BELEAGUERED Chief Constable Barry Shaw has come under renewed fire after refusing to fill in the blanks in the balance sheet for Operation Lancet.

The Cleveland Police chief said the overall cost of the three-year long investigation amouned to £3.25m, in a report to the Police Authority last week.

But a breakdown of totals revealed that expenditure, including the salaries of eight suspended officers, had not been accounted for.

And a 50 per cent increase in the budget for special inquiries, from £1m to £1.5m, has also not been explained.

A Cleveland Police spokes-man said no further information would be provided, unless it was requested by the Police Authority.

But MP Ashok Kumar criticised Mr Shaw for refusing to explain how taxpayers' money had been spent.

The Middlesbrough South and East Cleveland MP, a long-standing critic of the handling of the inquiry, said: "It is absolutely shameful.
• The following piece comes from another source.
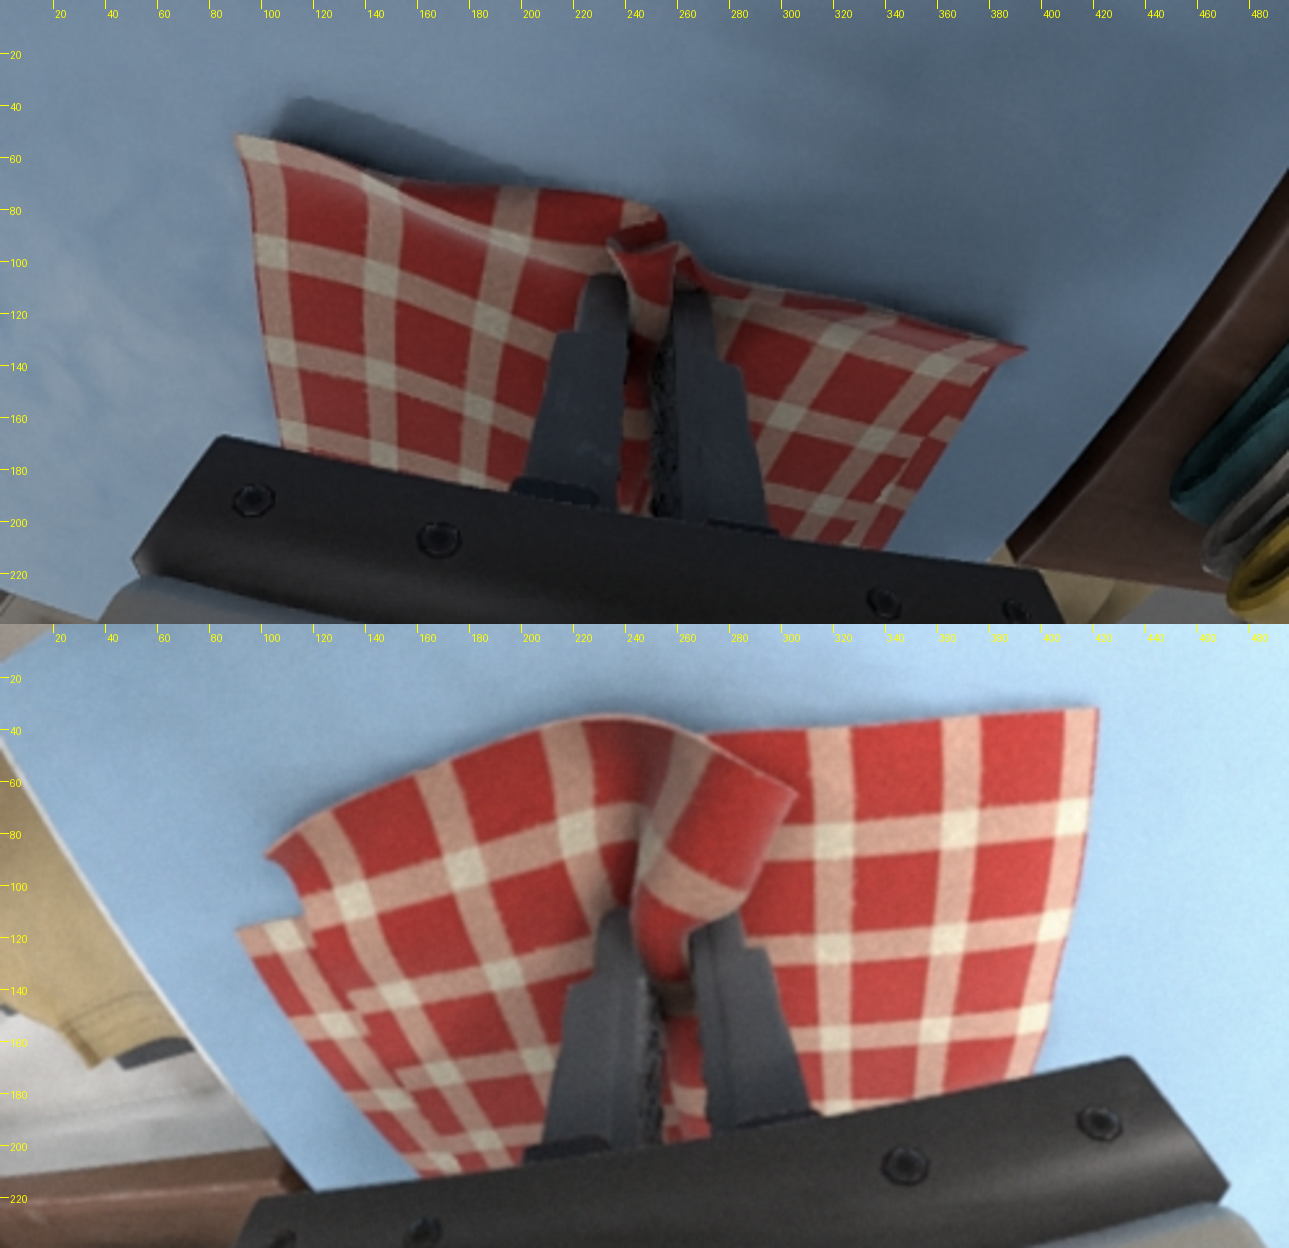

The Chief Constable gets his salary paid by the public purse and he has the cheek to say he is not going to answer questions."

The police spokesman said no further information had been requested by the Police Authority but Mr Kumar said this was a damning indictment of the authority's inability to monitor the situation.

He said: "The Police Authority has miserably failed to make the Chief Constable accountable. Democracy is being thrown out of the window."

Mr Kumar said the salaries of the suspended officers would come in at about £1.5m, and the Chief Constable's figure also did not include the cost of his own time and other inquiries set up alongside Lancet.

The police spokesman said: "The information provided is all that is in the public domain. It is not our intention to provide data at a more detailed level."

The Crown Prosecution Service last week announced that no criminal charges would be brought under Lancet, although disciplinary hearings could still take place.